I winced. “I won’t lie, I’m a bit nervous… Atalanta’s tale is inspiring, if you ignore the fact that she went against our goddess.”
Berenike grimaced at that. “Fair enough. You think you’ll be able to work with her?”
“I have to.”
She nodded. “True, that… Well, Ody, you’ll be in my prayers. I’m sure Akantha and Eirene and everyone else will be praying for you too. We have faith in you. You’ll be fine.”
I wished I could have the same confidence for myself.
But I managed a smile. “Thanks, Berenike. But I should be off.”
I couldn’t help it. I gave her a hug. As much as she frustrated me with her relentless teasing, Berenike was very much an older sister to me. No matter what, she always looked out for me. She always wanted the best for me. Unfortunately, that often manifested in her teasing me about my love life and other things. But I wouldn’t trade anyone else in the world for her. We were sisters in the Hunt.
Berenike froze for a moment, probably surprised by the display of affection. But she returned the hug, giving me a tight squeeze.

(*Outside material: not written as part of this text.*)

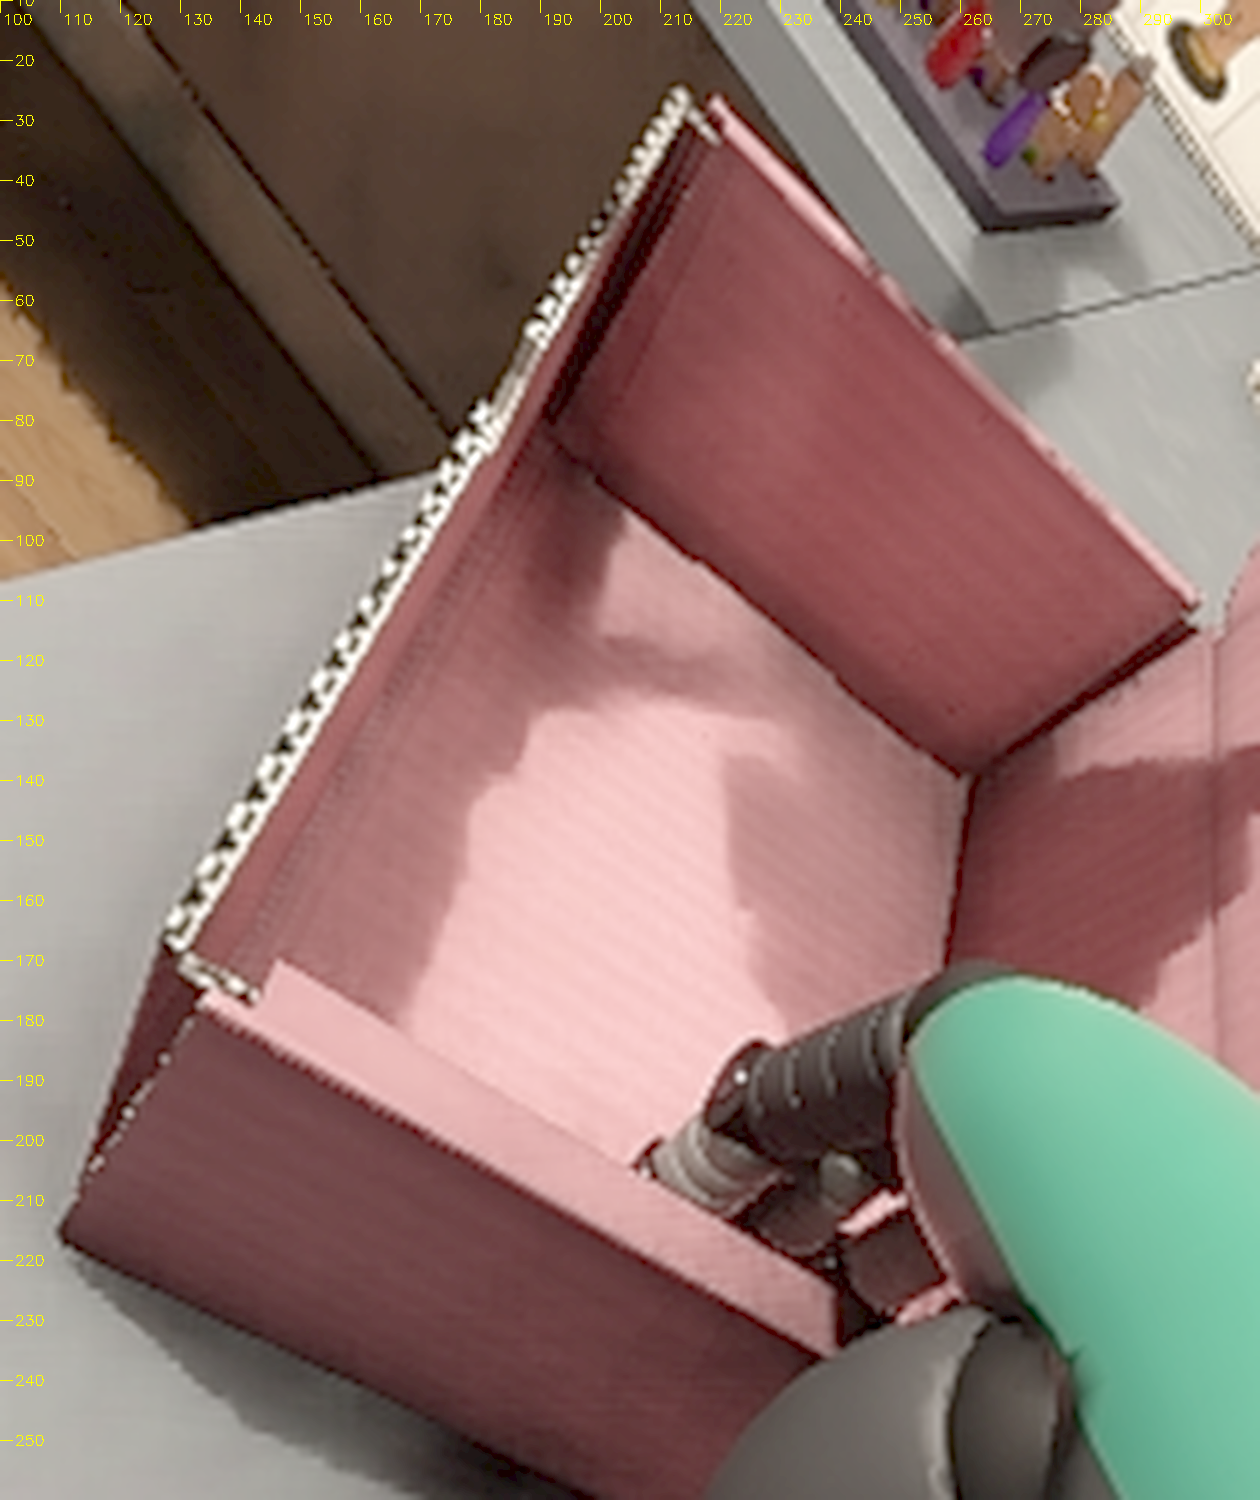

When we pulled back and took steps back, Berenike smiled down at me with warm pride.
“Go get ‘em, Odessa. Show them what you’re made of.”
I nodded. I would do just that.
After saying goodbye to Berenike, Erinys returned to my side and we could finally head off. It would take a day or so to ride to Lykosoura, if nothing got in the way. But knowing my luck, there was always something. There was always something slowing me down. Whether it was wild animal trouble or some idiot getting attacked by bandits, there was always some problem that my conscience wouldn’t let me ignore.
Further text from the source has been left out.